Now lets take the example of Libya-The rebels or whatever you want to call them could barely get out of Benghazi even though they were being funded and armed by third parties from outside the country. I am off the firm opinion in hindsight that Gaddaffi was less than wise because I think it is likely he would have done relatively well in any election and he should have attempted to legitamise his rule.

Had it not been for Nato's role in my opinion it is doubtful that the rebels could have succeeded.

Even after intervention we have a very unstable Libya wwith west stealing oil

Now lets look at UK and US in recent months we have had riots and civil disobedience. These disturbances have been dismissed as the actions of criminals and undesirables. If a foreign power was to lets say start supplying weapons and moral support these so called criminals and undesirables what could or would happen??

One mans rebel is another man's criminal and undesirable.
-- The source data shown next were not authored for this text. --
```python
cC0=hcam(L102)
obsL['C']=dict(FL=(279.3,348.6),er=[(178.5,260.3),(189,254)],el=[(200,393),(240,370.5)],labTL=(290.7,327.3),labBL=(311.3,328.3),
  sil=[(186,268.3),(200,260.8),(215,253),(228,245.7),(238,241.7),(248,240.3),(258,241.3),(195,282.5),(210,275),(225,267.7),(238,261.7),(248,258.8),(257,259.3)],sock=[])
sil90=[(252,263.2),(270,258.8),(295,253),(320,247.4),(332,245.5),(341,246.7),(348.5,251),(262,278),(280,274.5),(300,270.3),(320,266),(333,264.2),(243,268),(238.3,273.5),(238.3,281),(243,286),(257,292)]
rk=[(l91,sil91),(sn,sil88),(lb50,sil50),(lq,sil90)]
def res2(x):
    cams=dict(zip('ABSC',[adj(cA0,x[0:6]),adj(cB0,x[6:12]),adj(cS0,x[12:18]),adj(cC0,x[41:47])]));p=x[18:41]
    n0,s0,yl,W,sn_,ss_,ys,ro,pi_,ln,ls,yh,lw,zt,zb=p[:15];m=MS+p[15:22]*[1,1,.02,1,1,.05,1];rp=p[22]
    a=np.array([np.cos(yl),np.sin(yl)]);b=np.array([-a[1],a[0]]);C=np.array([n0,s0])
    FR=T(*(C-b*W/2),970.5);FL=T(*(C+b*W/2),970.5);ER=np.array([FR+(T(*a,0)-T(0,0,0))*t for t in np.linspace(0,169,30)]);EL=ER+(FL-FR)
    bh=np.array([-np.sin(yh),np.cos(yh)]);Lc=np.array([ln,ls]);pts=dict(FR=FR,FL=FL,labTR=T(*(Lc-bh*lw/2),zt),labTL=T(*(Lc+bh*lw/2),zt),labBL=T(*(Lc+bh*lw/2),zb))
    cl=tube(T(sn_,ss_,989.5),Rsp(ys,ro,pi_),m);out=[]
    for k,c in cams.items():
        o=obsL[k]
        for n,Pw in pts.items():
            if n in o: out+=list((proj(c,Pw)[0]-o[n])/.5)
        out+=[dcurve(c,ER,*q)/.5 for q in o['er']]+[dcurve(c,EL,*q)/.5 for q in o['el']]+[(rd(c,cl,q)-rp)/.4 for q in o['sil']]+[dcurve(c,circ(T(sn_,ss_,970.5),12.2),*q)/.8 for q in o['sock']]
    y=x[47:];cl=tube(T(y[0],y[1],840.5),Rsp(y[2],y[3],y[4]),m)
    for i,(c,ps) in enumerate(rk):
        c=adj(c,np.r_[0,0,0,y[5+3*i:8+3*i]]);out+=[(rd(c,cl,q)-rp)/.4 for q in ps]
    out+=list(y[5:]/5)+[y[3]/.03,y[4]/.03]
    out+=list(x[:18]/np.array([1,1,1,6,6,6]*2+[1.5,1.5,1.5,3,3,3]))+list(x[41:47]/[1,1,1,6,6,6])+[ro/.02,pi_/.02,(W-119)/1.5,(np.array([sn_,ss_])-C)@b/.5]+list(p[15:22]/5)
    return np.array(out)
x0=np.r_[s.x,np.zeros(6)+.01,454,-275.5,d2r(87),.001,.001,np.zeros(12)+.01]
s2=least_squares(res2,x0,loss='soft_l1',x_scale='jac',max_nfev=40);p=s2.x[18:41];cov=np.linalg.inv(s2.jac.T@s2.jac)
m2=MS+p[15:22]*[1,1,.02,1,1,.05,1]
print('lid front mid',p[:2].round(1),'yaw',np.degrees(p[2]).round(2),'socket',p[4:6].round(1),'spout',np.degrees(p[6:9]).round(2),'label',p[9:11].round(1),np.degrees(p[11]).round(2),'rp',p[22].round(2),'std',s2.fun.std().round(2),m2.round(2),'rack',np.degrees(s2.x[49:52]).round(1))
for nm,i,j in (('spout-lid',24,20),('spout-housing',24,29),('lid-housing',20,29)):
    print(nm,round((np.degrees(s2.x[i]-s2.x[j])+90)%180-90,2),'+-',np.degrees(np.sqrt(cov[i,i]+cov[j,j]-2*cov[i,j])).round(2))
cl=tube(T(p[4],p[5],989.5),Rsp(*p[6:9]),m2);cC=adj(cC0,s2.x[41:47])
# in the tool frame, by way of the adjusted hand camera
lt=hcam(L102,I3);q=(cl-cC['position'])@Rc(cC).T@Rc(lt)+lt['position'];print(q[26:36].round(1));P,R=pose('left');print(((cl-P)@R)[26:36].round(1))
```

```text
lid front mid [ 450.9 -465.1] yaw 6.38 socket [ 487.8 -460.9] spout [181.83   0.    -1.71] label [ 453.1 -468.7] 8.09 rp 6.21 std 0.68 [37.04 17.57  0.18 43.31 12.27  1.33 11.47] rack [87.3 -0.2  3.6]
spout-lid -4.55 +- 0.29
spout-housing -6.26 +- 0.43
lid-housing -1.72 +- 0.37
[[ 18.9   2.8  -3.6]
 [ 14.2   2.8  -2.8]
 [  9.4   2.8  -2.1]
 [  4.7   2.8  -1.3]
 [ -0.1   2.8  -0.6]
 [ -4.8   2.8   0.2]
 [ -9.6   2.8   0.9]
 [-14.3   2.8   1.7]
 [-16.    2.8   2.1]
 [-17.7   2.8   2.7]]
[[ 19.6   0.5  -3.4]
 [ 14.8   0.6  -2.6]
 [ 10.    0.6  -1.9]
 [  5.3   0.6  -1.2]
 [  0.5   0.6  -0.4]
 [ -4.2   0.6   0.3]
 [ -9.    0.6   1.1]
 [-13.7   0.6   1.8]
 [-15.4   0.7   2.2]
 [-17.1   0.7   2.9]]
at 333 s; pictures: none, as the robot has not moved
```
Who decides what the majority in a country wants in Syria?? Who decides that Assad is a dictator and must be removed whilst at the same time ignoring what is happening in Bahrain?? Who decides when to support dissident voices in a country. I mean every country has voices that don't agree with their government.

I could go on but you might get bored but you get the picture I hope.

The best we can do is pray for and hope is that the Syrian people themselves decide with as little bloodshed as possible a conclusion to the unrest.